Hullabaloo in the ‘30s: Office of Public Relations Records, RG #A0020,
Louisiana State University Archives, LSU Libraries, Baton Rouge, LA.
I recall also in terms of my arrival, my sensing of the atmosphere. I had just been in Europe for fourteen months, and so I saw things maybe sometimes in a European pattern. And I saw Louisiana, at that time, somewhat in the same pattern as a little European principality of some sort. And I know one of the things that gave me that impression: at the time of football games, there was great hullabaloo. Bringing the privileged out to the campus and they came out with blaring horns and police escorts and . . . I don't know whether there were flags waving, but it’s the same sense as if they were waving. And it was all this panoply, all this great, big events. Football was a big event.

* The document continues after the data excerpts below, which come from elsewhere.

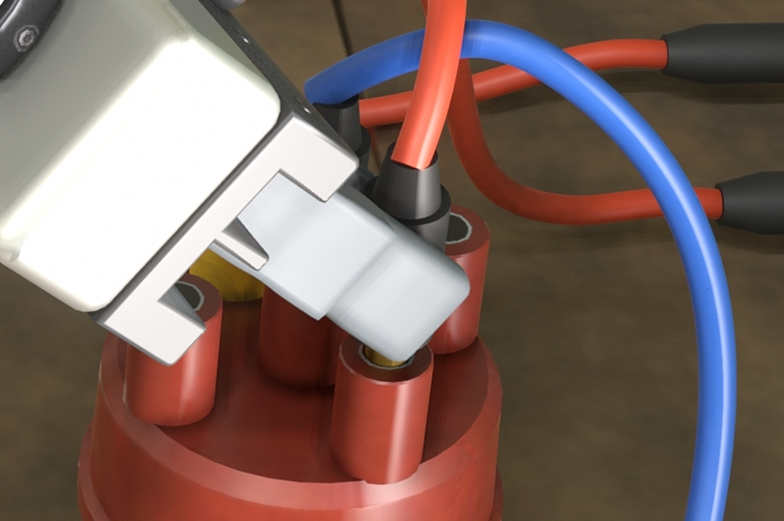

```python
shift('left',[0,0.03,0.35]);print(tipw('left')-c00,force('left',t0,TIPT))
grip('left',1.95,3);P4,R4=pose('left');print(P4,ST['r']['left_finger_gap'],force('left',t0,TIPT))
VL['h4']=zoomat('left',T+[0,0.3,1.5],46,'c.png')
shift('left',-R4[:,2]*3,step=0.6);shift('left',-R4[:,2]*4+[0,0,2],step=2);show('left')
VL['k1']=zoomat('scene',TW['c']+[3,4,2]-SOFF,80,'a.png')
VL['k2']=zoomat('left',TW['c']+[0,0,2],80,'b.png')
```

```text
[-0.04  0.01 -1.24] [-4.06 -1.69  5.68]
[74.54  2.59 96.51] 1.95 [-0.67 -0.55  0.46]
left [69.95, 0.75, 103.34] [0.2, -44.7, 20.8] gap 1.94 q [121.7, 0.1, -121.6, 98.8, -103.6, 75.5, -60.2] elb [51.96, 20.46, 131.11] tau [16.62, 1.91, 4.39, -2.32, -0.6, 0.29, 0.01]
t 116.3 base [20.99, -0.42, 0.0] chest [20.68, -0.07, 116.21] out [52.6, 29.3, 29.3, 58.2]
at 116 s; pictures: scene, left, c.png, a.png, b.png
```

We used to say that's when the ladies came out with the fur coats. Imagine coming out with your . . . [laughing] coming out with your . . . You had to have a sense of style to do that in Louisiana.
In those early years, when we won on a Saturday, there was frequently a student demand for a holiday on Monday. Sometimes it was granted, and I think . . . I think usually, though, if it was granted it was just a half day Monday; no classes Monday morning. It's the epitome of the opposite of what a university is about. That's where football really had its effects on academics.